While the trip did have its highlights—including a stop at the Grand Canyon, and “many impromptu photo-shoot sessions,” according to Kanyogo—the attitude now is of work that isn’t done. Upon returning, the group began fundraising for the Tohdenasshai Shelter, a Kayenta-based organization that provides support for domestic violence survivors, during Duke's annual Native American powwow. The attitude mimicked something Gnagno said before the week, with the goal of “bringing that activism back to Duke.”

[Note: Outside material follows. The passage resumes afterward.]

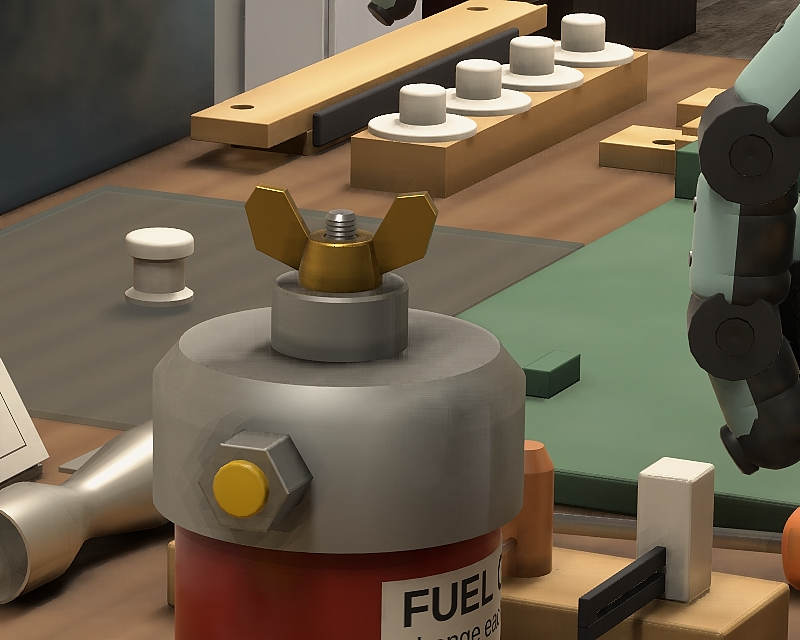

“We talk about amplifying voices, but it’s also about seeing the individuals affected,” she said, mentioning how the program builds community among the students on the trip and encourages new trajectories. This trip was simultaneously a taste of how frustrating yet inspiring activism can be. “The fact that there’s so much distance between North Carolina and Arizona, there’s only so much we can do,” said Kanyogo. She added that it’s ”also motivating, in that North Carolina has such a large Native American population. So it’d be interesting to figure out whether that’s a similar problem for them.”